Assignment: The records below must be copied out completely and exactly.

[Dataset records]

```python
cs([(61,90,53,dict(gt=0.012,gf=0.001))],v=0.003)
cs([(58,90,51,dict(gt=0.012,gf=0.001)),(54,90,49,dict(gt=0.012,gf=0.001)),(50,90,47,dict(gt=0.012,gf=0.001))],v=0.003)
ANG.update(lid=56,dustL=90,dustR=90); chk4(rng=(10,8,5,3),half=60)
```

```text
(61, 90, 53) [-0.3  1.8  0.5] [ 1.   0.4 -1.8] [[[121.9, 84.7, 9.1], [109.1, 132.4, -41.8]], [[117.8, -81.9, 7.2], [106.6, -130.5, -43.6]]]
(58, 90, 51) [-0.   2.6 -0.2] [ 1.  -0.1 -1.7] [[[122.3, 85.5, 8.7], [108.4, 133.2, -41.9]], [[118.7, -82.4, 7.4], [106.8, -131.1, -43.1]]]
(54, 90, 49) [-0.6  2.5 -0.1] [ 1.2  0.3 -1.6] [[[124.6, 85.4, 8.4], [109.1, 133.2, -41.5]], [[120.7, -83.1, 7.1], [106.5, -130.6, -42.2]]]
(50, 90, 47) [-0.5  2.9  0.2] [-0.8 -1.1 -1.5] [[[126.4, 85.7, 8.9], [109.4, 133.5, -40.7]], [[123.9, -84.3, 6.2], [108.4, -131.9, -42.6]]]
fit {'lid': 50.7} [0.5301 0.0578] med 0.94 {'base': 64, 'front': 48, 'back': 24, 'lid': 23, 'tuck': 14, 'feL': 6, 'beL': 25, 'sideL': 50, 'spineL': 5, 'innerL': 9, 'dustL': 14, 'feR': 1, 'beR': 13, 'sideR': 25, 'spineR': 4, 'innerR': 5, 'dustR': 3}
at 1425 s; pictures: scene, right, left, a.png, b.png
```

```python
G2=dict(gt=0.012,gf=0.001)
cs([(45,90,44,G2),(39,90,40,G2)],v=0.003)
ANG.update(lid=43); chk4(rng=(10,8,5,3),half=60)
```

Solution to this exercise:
```python
cs([(61,90,53,dict(gt=0.012,gf=0.001))],v=0.003)
cs([(58,90,51,dict(gt=0.012,gf=0.001)),(54,90,49,dict(gt=0.012,gf=0.001)),(50,90,47,dict(gt=0.012,gf=0.001))],v=0.003)
ANG.update(lid=56,dustL=90,dustR=90); chk4(rng=(10,8,5,3),half=60)
```

```text
(61, 90, 53) [-0.3  1.8  0.5] [ 1.   0.4 -1.8] [[[121.9, 84.7, 9.1], [109.1, 132.4, -41.8]], [[117.8, -81.9, 7.2], [106.6, -130.5, -43.6]]]
(58, 90, 51) [-0.   2.6 -0.2] [ 1.  -0.1 -1.7] [[[122.3, 85.5, 8.7], [108.4, 133.2, -41.9]], [[118.7, -82.4, 7.4], [106.8, -131.1, -43.1]]]
(54, 90, 49) [-0.6  2.5 -0.1] [ 1.2  0.3 -1.6] [[[124.6, 85.4, 8.4], [109.1, 133.2, -41.5]], [[120.7, -83.1, 7.1], [106.5, -130.6, -42.2]]]
(50, 90, 47) [-0.5  2.9  0.2] [-0.8 -1.1 -1.5] [[[126.4, 85.7, 8.9], [109.4, 133.5, -40.7]], [[123.9, -84.3, 6.2], [108.4, -131.9, -42.6]]]
fit {'lid': 50.7} [0.5301 0.0578] med 0.94 {'base': 64, 'front': 48, 'back': 24, 'lid': 23, 'tuck': 14, 'feL': 6, 'beL': 25, 'sideL': 50, 'spineL': 5, 'innerL': 9, 'dustL': 14, 'feR': 1, 'beR': 13, 'sideR': 25, 'spineR': 4, 'innerR': 5, 'dustR': 3}
at 1425 s; pictures: scene, right, left, a.png, b.png
```

```python
G2=dict(gt=0.012,gf=0.001)
cs([(45,90,44,G2),(39,90,40,G2)],v=0.003)
ANG.update(lid=43); chk4(rng=(10,8,5,3),half=60)
```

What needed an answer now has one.